- Title card
- Directed by: Selva
- Written by: Selva S. N. Sakthivel(dialogues)
- Produced by: K. S. Ravikumar C. Sudhakar
- Starring: Selva Monica Nerukkar
- Cinematography: M. R. Hareekanth
- Edited by: B. Ramesh
- Music by: Bala Bharathi
- Production company: North East Pictures
- Release date: 5 June 1998;
- Running time: 145 minutes
- Country: India
- Language: Tamil

= Gol Mall =

Gol Mall (or Golmaal) is a 1998 Indian Tamil-language comedy film directed by actor Selva, making his directorial debut. The film stars Selva himself and newcomer Monica Nerukkar, with Rajan P. Dev, K. S. Ravikumar, Dhamu, Sathya Prakash, Mahanadi Shankar, Bhanu Prakash playing supporting roles. It was released on 5 June 1998.

== Plot ==

Ganesh, a good-for-nothing youth, falls in love with Aishwarya. Her father, Colonel Rajappa, is very strict and hates love. Ganesh and Aishwarya decide to elope but her father later has a heart attack and Aishwarya refuses to marry him. Colonel Rajappa's state of health deteriorates, therefore he arranges his daughter's wedding as soon as possible. Three terrorists escape from jail. While preparing Aishwarya's wedding in Colonel Rajappa's house, Ganesh enters in her room and tries to convince her. In the meantime, the three terrorists enter their house and begin to sequester them. These terrorists are ultimately Ganesh's friends and it was Ganesh's plan to marry his lover Aishwarya. What transpires later forms the crux of the story.

== Production ==
Actor Selva turned director with this film, which would be his last before a hiatus. Monica Nerukkar, a Mumbai-based model best known for her work on the "Maggie Dosa" advert, made her debut as an actress in Tamil cinema with the project.

== Soundtrack ==
The music was composed by Bala Bharathi, with lyrics written by Arivumathi, Vasan and Thirumaran.

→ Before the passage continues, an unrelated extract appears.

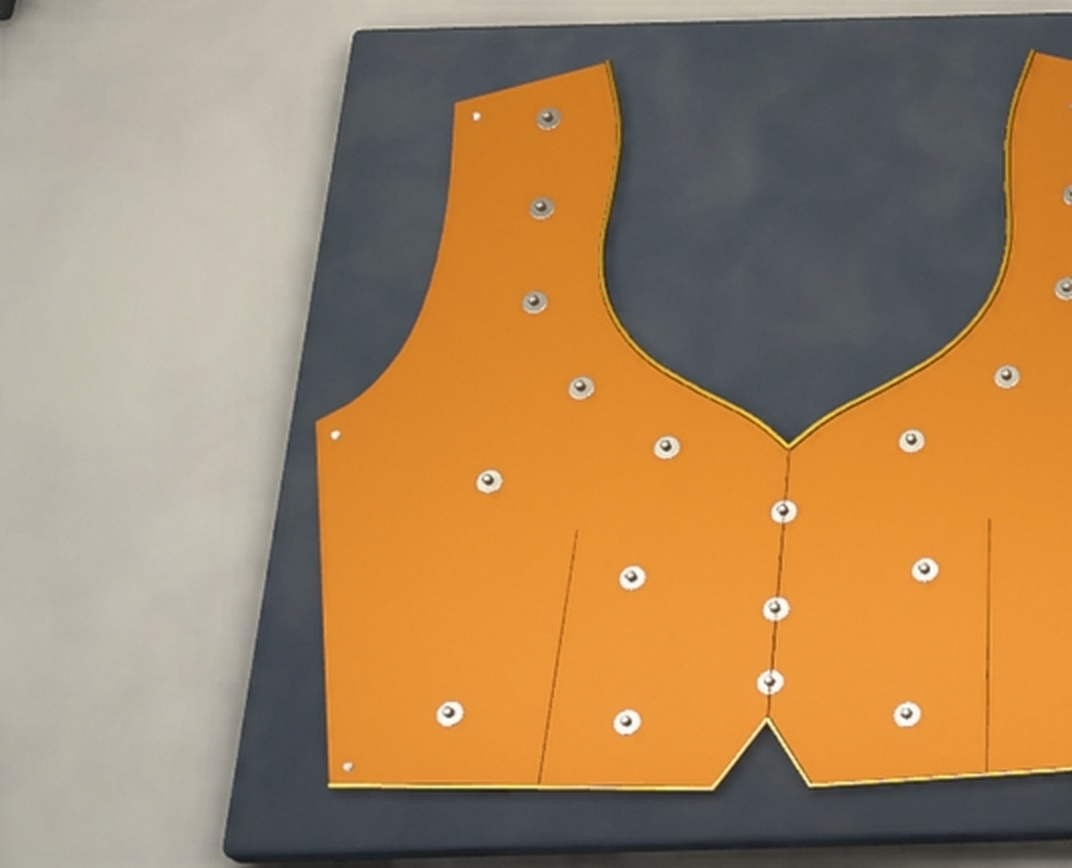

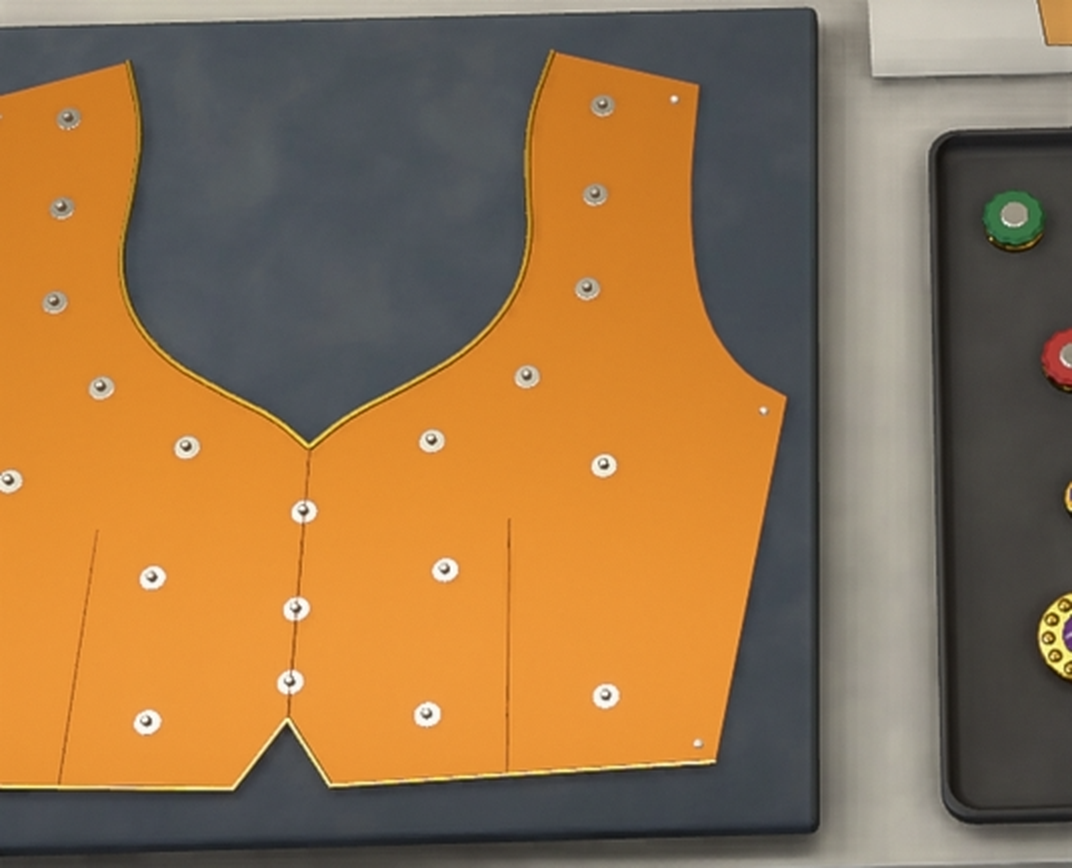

| Song | Singer(s) | Duration |
|---|---|---|
| "Hey Paappa" | Suresh Peters | 4:24 |
| "Nee Pesum" | Hariharan, K. S. Chithra | 4:22 |
| "Twinkle Twinkle" | Anuradha Sriram | 4:24 |
| "Vaada Vaana" | Chandrabose | 4:29 |

== Reception ==
Ji of Kalki praised the humour, climax and interesting ideas used for humour but criticised the use of double meaning dialogues and concluded saying this full-length decent comedy would have been widely appreciated if scissors had been used in significant places. D. S. Ramanujam of The Hindu wrote that Selva "webs a fairly interesting tale based on his own story and the surprise punches are cleverly effected to get over the issues he has created". Two years after release, the producers were given a ₹5 lakh subsidy by the Tamil Nadu government along with several other films.